Pois bem, a humanização de Deus e a humanidade de Jesus de Nazaré conduzem diretamente à humanização da teologia: tarefa que José María Castillo desempenhou exemplarmente.

O seu extenso e profundo legado teológico encontra o melhor resumo no seu último livro Declínio da religião e futuro do Evangelho, cuja tese é que, desde o século III da Era Comum, a Igreja concedeu mais importância à religião e ao dogma do que ao Evangelho, que é a Boa Nova da libertação de pessoas e grupos empobrecidos e a Carta Magna do cristianismo.

Suas opções radicais

Juntamente com o seu extenso e original legado teológico, Castillo deixa-nos algumas opções radicais às quais nunca renunciou: o seguimento de Jesus e a prossecução da sua causa, em oposição à obediência ao Código de Direito Canônico; espiritualidade libertadora para pessoas insatisfeitas, incluindo não crentes, em oposição ao ascetismo mortificante do corpo; compromisso social em locais de marginalização, comparado à instalação confortável no sistema; teologia popular (não populista), ligada às comunidades de base e elaborada a partir da dor e do sofrimento das vítimas, em oposição à teologia sem compaixão ou profundidade de misericórdia; consciência crítica contra a submissão clerical à instituição eclesiástica; liberdade de consciência, comparada à obediência cega aos ensinamentos eclesiásticos; a opção ético-evangélica pelas pessoas e setores mais vulneráveis ​​da sociedade, diante do interclassismo que acaba por privilegiar as classes abastadas; a defesa dos direitos humanos na Igreja e na sociedade, contra a sua transgressão sistemática por parte das organizações nacionais e internacionais cuja missão é garantir a sua prática, especialmente em favor das pessoas, povos e grupos humanos a quem são negados, e pela Código de Direito Canônico, que não respeita a divisão de poderes, nem pratica a democracia, nem, consequentemente, respeita os direitos humanos e as liberdades dos cristãos.

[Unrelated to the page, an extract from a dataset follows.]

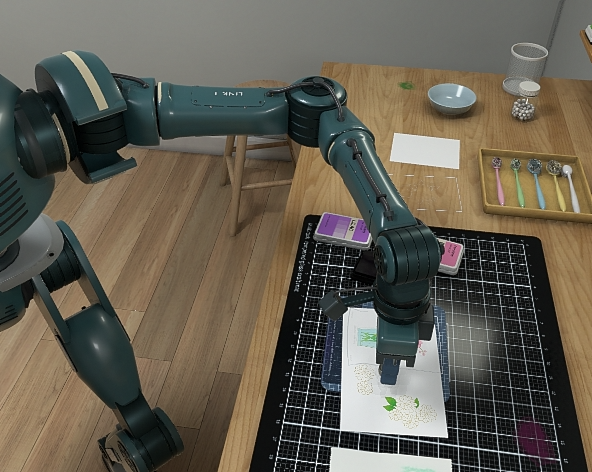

Termino este perfil com uma anedota deliciosa que ele conta sobre sua mãe em suas Memórias. A uma pergunta que Pepe Castillo fez à sua mãe quando criança sobre o mistério da Santíssima Trindade, ela respondeu: “Pepito, você não pensa nisso”. Durante os seus 94 anos de vida, Pepito certamente terá seguido outros sábios conselhos da sua mãe, mas certamente não este, porque tem pensado, muito, na Trindade, mas não através do raciocínio complexo e ininteligível do velho neoescolástica., mas como experiência comunitária e solidária de Deus, sobretudo do Deus de Jesus de Nazaré, o Cristo libertador.